Francesa Soufflet compra 60% da Malteria do Vale

Aquisição da empresa brasileira servirá como benefício para a crescente demanda mundial por cerveja

Nogent-sur-Seine – A francesa Soufflet anunciou nesta segunda-feira que acertou acordo para comprar participação majoritária na produtora brasileira de malte Malteria do Vale para se beneficiar da crescente demanda mundial por cerveja.

A Soufflet, segunda maior produtora de malte do mundo e com plantações ao longo da Europa, fechou acordo para comprar 60 por cento da companhia brasileira por um valor não revelado. O negócio dará à companhia francesa, controle sobre a malteria paulista com capacidade de produção de 105 mil toneladas anuais.

A aquisição no Brasil, terceiro maior mercado de cerveja do mundo, dá à companhia francesa presença na América do Sul e uma primeira operação além do continente europeu.

Com o consumo de cerveja crescendo nos mercados emergentes e a indústria cervejeira mundial nas mãos de quatro grandes grupos globais, a Soufflet fez da expansão internacional em malte uma prioridade de investimento.

“Em malte, é preciso uma escala global para crescer no mesmo ritmo das cervejarias”, disse o presidente de conselho Jean-Michel Soufflet, na sede da companhia familiar centenária, na cidade rural de Nogent-sur-Seine. “Nós vamos para onde há potencial e onde podemos desenvolver o setor de malte”, acrescentou.

A malteria está localizada em Taubaté (SP) e usa principalmente cevada que chega da Argentina pelo porto de São Sebastião, onde a Malteria do Vale tem um silo, segundo a Soufflet.

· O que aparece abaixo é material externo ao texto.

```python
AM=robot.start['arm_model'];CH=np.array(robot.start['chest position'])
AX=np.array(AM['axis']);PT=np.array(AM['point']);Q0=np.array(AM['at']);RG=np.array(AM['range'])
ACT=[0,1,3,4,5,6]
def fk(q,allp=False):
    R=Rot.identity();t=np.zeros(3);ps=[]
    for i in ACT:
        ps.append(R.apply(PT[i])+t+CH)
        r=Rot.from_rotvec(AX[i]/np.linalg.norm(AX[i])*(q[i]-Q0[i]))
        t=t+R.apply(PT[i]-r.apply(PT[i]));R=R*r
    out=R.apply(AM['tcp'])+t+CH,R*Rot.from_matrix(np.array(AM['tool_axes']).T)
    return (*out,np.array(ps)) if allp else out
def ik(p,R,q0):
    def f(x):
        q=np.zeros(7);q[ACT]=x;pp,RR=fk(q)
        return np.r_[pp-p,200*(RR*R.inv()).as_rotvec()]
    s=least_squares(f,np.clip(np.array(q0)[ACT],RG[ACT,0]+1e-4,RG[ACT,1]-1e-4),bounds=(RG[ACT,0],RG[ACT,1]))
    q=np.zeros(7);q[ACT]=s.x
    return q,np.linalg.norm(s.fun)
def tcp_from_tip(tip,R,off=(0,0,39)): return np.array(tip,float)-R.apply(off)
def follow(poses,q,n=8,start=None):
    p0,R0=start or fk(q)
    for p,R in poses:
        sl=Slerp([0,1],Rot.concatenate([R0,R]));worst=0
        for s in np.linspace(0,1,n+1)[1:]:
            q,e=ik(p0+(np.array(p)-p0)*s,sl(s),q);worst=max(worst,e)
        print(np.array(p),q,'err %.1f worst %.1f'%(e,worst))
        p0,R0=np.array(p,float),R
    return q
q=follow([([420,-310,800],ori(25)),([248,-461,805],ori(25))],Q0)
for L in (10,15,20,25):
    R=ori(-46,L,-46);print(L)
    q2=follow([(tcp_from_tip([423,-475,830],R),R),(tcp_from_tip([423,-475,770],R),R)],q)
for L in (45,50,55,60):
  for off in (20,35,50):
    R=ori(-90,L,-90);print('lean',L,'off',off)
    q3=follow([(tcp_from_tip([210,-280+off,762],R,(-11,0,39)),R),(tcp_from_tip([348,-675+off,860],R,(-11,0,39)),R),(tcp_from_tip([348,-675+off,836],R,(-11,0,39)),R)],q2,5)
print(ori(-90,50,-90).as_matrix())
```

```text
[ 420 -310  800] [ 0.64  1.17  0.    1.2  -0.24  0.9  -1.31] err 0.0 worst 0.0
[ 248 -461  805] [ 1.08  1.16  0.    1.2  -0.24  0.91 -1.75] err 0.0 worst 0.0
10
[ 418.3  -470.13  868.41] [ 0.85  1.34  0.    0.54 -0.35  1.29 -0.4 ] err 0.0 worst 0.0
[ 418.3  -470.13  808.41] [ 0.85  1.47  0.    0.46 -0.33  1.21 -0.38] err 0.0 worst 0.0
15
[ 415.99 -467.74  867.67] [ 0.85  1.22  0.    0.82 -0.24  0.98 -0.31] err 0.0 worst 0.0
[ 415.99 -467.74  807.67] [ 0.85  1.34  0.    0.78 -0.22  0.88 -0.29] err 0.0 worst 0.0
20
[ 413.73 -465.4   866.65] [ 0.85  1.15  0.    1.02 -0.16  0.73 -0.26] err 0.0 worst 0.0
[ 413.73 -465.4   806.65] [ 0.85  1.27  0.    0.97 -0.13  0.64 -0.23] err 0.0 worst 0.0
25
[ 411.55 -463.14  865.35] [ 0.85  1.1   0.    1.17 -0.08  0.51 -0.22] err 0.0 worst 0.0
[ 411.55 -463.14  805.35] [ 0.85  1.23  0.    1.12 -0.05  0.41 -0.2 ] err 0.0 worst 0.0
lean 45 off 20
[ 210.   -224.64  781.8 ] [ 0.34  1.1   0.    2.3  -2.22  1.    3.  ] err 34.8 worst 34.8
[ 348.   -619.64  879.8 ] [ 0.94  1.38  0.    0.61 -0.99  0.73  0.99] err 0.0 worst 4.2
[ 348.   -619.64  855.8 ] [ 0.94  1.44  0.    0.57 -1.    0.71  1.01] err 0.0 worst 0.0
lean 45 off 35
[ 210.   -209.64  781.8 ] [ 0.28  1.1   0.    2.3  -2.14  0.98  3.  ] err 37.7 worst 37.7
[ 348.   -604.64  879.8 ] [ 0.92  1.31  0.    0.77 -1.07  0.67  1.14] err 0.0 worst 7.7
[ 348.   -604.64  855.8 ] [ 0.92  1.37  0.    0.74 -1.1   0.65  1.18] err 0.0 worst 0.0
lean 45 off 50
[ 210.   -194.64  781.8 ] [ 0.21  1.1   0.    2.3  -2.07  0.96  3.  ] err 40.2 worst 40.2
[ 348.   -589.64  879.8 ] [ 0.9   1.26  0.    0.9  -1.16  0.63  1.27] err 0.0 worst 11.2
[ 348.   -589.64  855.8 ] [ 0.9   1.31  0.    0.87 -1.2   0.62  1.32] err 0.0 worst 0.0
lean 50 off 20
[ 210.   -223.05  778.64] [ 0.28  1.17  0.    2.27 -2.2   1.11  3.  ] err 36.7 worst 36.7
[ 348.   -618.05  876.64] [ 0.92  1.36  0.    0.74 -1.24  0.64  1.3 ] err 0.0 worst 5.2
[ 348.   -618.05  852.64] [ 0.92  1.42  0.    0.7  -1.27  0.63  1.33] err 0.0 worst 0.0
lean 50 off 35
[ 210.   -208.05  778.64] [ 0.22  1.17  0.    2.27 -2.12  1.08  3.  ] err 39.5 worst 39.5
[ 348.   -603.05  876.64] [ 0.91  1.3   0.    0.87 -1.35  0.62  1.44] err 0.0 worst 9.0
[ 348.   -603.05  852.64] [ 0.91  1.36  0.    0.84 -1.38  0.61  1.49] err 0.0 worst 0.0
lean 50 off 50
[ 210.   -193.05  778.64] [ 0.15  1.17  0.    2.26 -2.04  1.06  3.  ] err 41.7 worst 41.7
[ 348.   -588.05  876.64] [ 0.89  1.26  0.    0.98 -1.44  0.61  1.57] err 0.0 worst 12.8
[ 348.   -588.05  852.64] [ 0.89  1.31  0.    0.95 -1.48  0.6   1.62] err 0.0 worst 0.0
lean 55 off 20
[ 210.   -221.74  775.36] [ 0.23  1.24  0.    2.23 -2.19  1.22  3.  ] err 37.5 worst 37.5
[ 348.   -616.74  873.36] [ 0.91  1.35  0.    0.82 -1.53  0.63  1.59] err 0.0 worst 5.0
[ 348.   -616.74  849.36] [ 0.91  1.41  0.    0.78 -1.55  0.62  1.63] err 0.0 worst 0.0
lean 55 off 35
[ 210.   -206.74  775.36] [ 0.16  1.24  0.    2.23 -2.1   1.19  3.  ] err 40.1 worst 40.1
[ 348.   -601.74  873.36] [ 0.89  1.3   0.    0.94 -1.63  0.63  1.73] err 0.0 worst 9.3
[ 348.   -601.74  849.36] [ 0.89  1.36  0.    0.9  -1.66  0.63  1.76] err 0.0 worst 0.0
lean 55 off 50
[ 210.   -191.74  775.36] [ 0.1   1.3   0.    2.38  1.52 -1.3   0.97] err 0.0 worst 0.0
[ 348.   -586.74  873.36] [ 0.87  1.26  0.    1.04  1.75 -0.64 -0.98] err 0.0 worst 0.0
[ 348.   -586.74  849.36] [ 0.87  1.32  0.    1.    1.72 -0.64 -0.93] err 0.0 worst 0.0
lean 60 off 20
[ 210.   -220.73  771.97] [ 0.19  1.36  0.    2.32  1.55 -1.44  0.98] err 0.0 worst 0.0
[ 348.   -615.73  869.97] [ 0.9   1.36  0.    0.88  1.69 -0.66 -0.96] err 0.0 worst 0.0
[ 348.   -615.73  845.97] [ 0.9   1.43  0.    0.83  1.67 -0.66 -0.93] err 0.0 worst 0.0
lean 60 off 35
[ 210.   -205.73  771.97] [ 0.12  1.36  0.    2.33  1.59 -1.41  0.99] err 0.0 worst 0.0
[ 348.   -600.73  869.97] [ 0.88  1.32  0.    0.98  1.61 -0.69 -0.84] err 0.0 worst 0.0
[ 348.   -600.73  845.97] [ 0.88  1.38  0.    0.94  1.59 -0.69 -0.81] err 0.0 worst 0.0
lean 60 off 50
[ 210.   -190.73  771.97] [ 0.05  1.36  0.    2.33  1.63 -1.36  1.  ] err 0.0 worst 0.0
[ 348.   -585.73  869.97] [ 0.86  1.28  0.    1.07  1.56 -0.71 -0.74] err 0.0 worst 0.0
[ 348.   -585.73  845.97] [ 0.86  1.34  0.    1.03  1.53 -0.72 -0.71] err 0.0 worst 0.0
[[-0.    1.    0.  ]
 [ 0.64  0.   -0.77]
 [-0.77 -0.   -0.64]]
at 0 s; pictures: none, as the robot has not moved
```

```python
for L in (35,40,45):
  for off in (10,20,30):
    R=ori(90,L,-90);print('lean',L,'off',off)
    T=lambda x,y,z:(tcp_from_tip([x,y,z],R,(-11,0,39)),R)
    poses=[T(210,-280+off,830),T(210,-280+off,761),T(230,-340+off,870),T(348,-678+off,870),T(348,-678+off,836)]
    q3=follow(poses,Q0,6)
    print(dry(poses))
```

Assim como no Leste Europeu, onde desenvolveu operações de malte desde o fim da União Soviética, a Soufflet quer produzir localmente para fortalecer os vínculos com cervejarias em crescimento.

Antes da aquisição no Brasil, a Soufflet já tinha 22 malterias em 11 países da Europa e antiga União Soviética.

A compra elevará a capacidade de produção para 2 milhões de toneladas por ano e deixará a companhia perto da Malteurop, cooperativa francesa que assumiu a liderança na década passada após comprar as operações de malte da norte-americana Archer Daniels Midland.